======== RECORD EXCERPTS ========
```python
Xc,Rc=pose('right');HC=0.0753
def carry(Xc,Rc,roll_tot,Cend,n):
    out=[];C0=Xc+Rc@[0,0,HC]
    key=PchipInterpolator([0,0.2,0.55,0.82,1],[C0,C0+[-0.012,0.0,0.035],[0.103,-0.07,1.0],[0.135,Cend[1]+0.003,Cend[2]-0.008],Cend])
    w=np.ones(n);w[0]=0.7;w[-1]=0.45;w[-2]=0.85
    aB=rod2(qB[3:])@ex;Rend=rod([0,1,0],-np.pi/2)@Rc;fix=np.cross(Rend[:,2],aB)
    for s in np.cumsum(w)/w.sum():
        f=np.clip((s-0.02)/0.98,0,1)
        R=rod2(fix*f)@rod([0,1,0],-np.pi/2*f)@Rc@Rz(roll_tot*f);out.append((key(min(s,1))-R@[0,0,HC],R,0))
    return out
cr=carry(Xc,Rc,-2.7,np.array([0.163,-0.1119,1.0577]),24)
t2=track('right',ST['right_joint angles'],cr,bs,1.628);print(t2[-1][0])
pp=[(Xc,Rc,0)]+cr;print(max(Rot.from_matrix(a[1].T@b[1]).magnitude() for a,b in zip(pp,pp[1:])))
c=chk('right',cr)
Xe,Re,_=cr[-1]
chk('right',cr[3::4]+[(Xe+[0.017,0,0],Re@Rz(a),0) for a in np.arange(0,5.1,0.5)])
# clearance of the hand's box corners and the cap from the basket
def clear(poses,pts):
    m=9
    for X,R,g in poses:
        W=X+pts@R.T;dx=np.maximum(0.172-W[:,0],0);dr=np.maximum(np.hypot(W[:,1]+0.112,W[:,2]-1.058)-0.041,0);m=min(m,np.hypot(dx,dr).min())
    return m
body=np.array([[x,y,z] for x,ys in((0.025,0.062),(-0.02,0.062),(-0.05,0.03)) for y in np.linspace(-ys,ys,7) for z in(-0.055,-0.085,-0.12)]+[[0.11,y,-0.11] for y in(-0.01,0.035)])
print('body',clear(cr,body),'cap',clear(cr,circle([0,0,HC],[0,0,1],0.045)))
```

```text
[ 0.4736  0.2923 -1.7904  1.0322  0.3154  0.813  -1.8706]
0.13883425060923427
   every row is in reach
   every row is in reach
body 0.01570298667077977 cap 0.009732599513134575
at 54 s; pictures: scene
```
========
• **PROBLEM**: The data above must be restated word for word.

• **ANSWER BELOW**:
```python
Xc,Rc=pose('right');HC=0.0753
def carry(Xc,Rc,roll_tot,Cend,n):
    out=[];C0=Xc+Rc@[0,0,HC]
    key=PchipInterpolator([0,0.2,0.55,0.82,1],[C0,C0+[-0.012,0.0,0.035],[0.103,-0.07,1.0],[0.135,Cend[1]+0.003,Cend[2]-0.008],Cend])
    w=np.ones(n);w[0]=0.7;w[-1]=0.45;w[-2]=0.85
    aB=rod2(qB[3:])@ex;Rend=rod([0,1,0],-np.pi/2)@Rc;fix=np.cross(Rend[:,2],aB)
    for s in np.cumsum(w)/w.sum():
        f=np.clip((s-0.02)/0.98,0,1)
        R=rod2(fix*f)@rod([0,1,0],-np.pi/2*f)@Rc@Rz(roll_tot*f);out.append((key(min(s,1))-R@[0,0,HC],R,0))
    return out
cr=carry(Xc,Rc,-2.7,np.array([0.163,-0.1119,1.0577]),24)
t2=track('right',ST['right_joint angles'],cr,bs,1.628);print(t2[-1][0])
pp=[(Xc,Rc,0)]+cr;print(max(Rot.from_matrix(a[1].T@b[1]).magnitude() for a,b in zip(pp,pp[1:])))
c=chk('right',cr)
Xe,Re,_=cr[-1]
chk('right',cr[3::4]+[(Xe+[0.017,0,0],Re@Rz(a),0) for a in np.arange(0,5.1,0.5)])
# clearance of the hand's box corners and the cap from the basket
def clear(poses,pts):
    m=9
    for X,R,g in poses:
        W=X+pts@R.T;dx=np.maximum(0.172-W[:,0],0);dr=np.maximum(np.hypot(W[:,1]+0.112,W[:,2]-1.058)-0.041,0);m=min(m,np.hypot(dx,dr).min())
    return m
body=np.array([[x,y,z] for x,ys in((0.025,0.062),(-0.02,0.062),(-0.05,0.03)) for y in np.linspace(-ys,ys,7) for z in(-0.055,-0.085,-0.12)]+[[0.11,y,-0.11] for y in(-0.01,0.035)])
print('body',clear(cr,body),'cap',clear(cr,circle([0,0,HC],[0,0,1],0.045)))
```

```text
[ 0.4736  0.2923 -1.7904  1.0322  0.3154  0.813  -1.8706]
0.13883425060923427
   every row is in reach
   every row is in reach
body 0.01570298667077977 cap 0.009732599513134575
at 54 s; pictures: scene
```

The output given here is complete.